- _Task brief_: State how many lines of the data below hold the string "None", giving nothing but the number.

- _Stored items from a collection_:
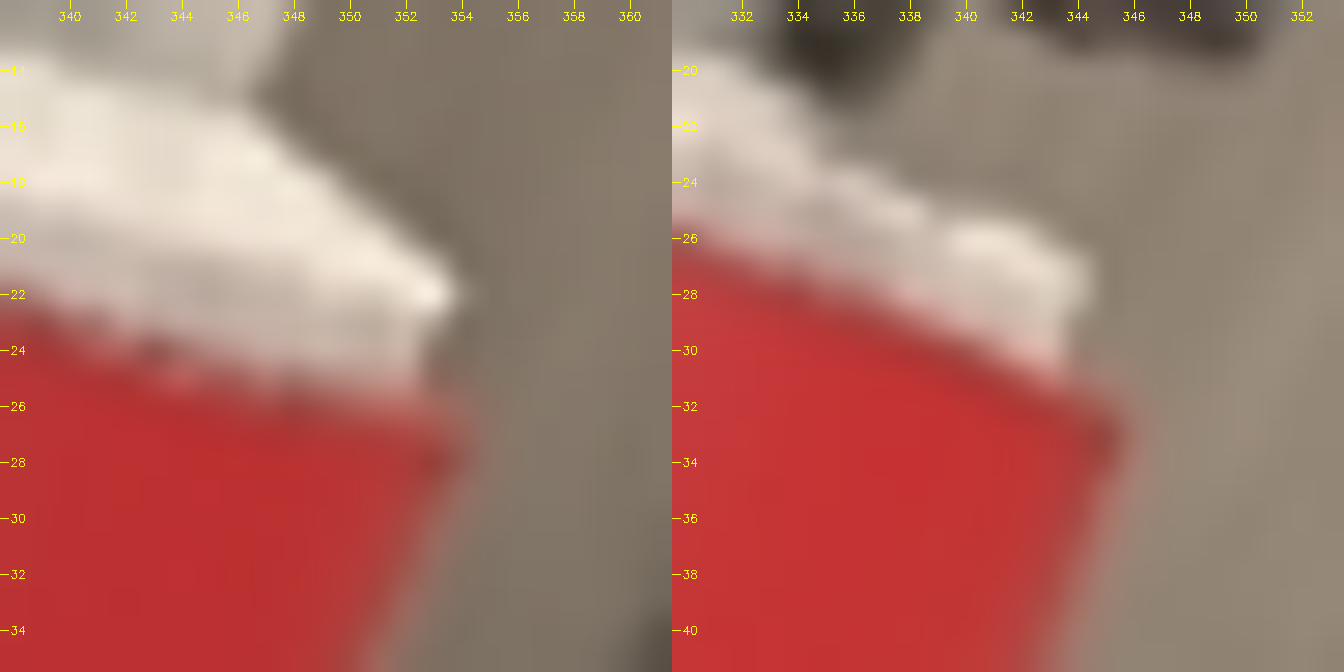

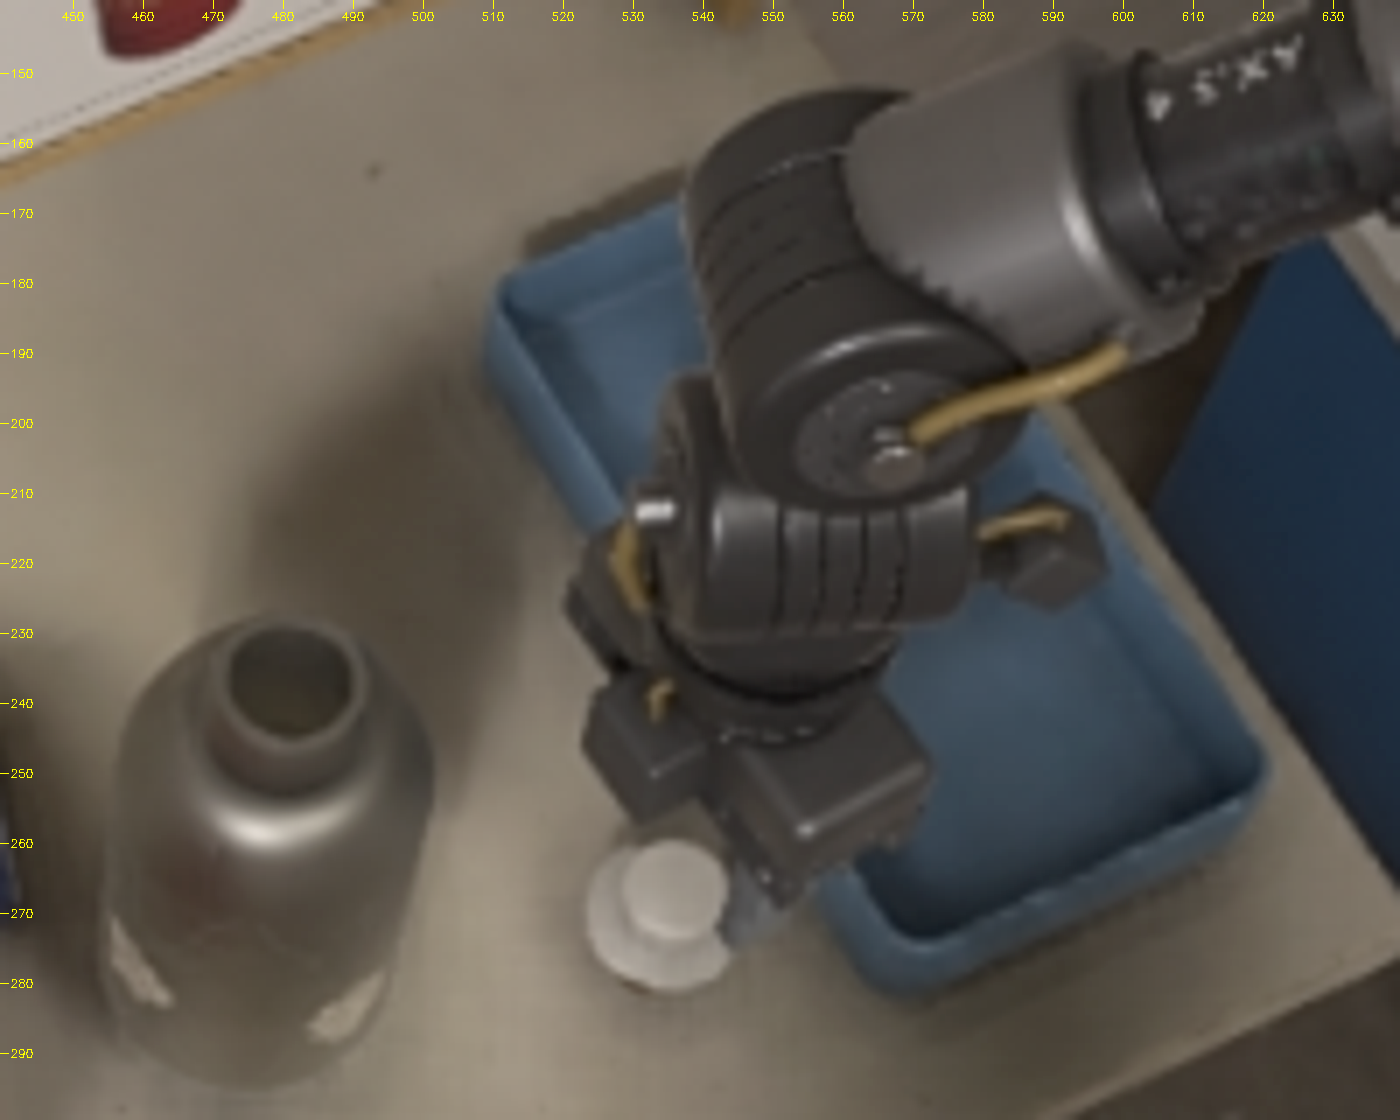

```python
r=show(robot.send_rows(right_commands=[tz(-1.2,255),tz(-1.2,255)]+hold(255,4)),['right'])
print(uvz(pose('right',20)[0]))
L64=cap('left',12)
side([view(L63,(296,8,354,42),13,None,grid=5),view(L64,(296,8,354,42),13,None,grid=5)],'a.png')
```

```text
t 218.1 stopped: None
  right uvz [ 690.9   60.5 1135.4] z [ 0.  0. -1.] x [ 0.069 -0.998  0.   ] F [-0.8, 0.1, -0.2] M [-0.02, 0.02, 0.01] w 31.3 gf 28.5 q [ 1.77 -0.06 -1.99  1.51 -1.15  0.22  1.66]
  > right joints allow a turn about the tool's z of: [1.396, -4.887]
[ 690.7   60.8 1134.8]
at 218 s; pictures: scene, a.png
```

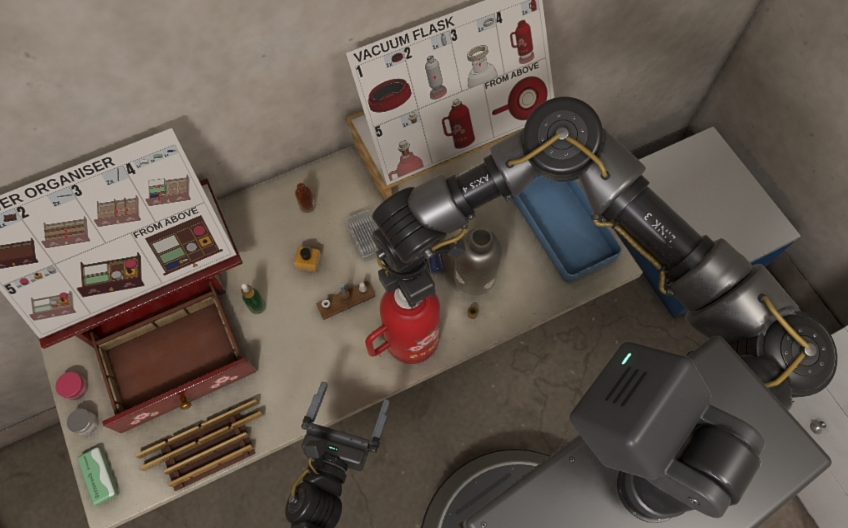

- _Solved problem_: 2